Lamar and Traci Wyche sued multiple health care providers in connection with the care of their premature daughter, Kyla.  They served the expert reports of Harley Rotbart, M.D. and NiKole Armstrong, RN.  The physicians and nurse practitioners named in the suit moved to dismiss on the basis of inadequate expert reports.  The trial court denied the motion and this appeal followed.

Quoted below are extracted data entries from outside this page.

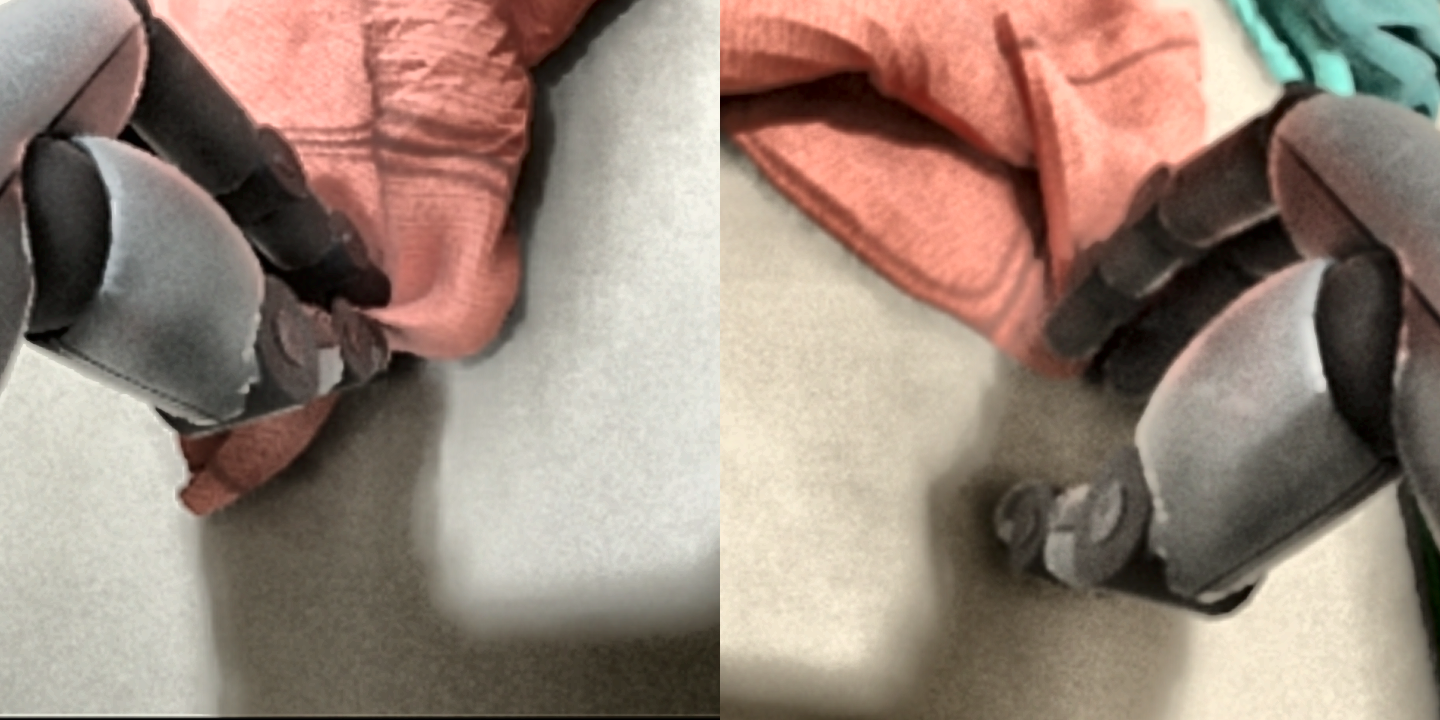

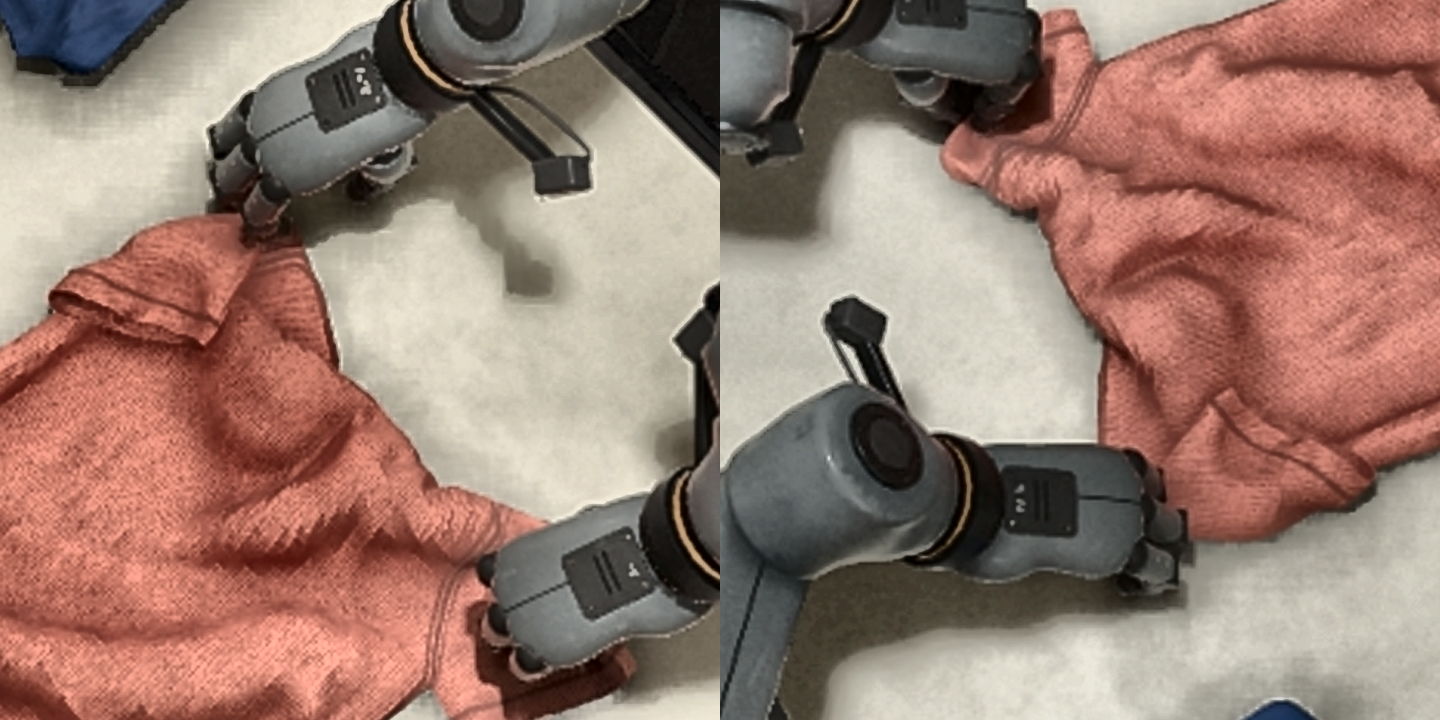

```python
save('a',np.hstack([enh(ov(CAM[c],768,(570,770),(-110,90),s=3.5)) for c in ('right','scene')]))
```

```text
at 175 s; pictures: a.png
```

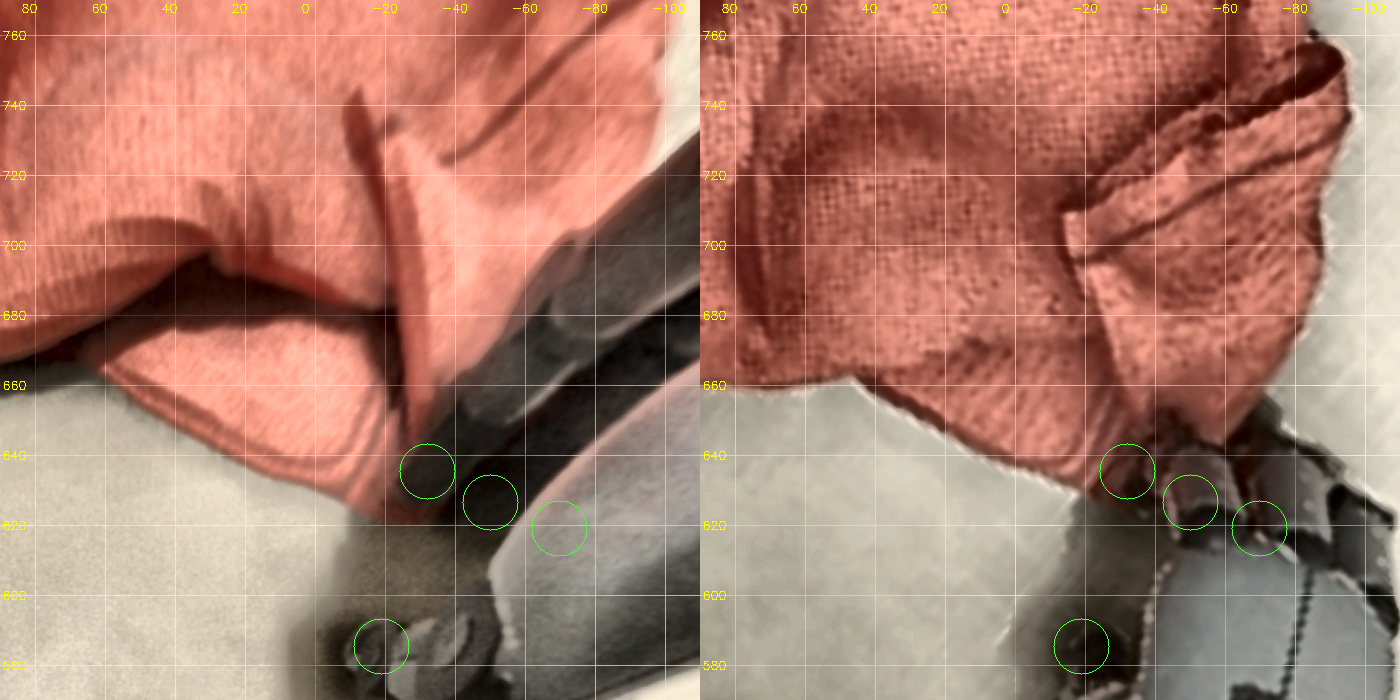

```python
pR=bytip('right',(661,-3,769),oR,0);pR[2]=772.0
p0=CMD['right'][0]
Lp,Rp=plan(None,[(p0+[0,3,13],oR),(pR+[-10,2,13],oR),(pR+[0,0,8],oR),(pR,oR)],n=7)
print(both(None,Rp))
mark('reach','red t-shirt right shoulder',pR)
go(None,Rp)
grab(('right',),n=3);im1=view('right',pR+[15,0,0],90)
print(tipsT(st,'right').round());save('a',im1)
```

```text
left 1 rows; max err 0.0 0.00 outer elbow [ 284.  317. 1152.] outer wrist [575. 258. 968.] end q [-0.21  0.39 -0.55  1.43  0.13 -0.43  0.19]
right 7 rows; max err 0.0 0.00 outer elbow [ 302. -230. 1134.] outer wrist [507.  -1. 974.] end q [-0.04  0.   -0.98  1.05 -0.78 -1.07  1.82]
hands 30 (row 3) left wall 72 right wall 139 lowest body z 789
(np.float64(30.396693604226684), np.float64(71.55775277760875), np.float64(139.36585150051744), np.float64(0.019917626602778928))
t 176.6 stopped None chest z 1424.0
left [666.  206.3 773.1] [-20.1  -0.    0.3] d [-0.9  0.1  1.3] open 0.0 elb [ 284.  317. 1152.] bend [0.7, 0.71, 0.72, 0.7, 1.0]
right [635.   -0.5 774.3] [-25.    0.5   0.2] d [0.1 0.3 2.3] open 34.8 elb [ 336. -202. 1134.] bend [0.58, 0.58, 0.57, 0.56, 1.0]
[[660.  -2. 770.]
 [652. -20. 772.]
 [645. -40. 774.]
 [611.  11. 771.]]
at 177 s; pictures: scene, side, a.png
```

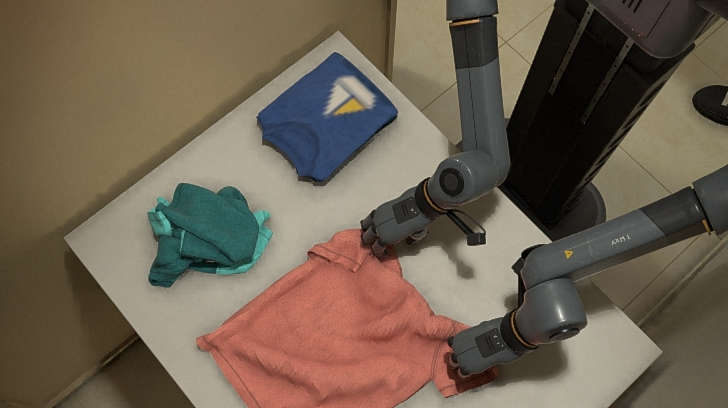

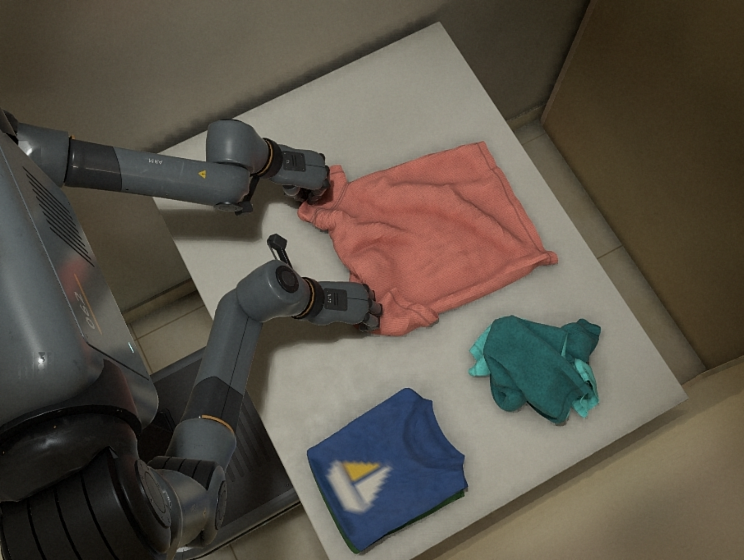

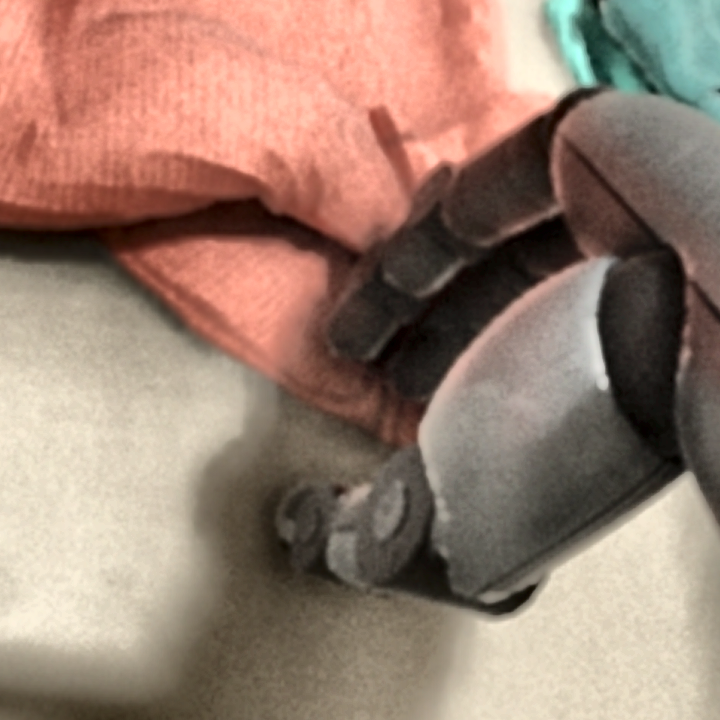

On appeal, the COA considered whether Dr. Rotbart could rely on the unsworn statement of Traci Wyche in formulating his opinions.  The statement was a day-by-day description of Kyla's condition.  It was signed by Mrs. Wyche and two witnesses.   The Court reviewed the report of Dr. Rotbart and concluded that Dr. Rotbart's reliance on the statement did not render his opinions conclusory or insufficient.  The COA noted the following:
  • An expert report does not have to meet the same requirements as evidence offered in a summary judgment proceeding.
  • The credibility and weight to be given the facts supporting the expert's opinions is an issue for trial. 
In their second issue, the nurse practitioners argued that the expert reports were insufficient as to causation.  The COA agreed with this point.  Dr. Rotbart's report focused solely on the standards of care, breaches, and casuation of the physicians.  There was no discussion of causation as to the nurse practitioners.  The Court then refused to remand the case for dismissal, stating that this was a deficient report, not a "no report."  The case was remanded for consideration of Plaintiff's request for a 30-day extension of time to cure the deficiencies in the reports.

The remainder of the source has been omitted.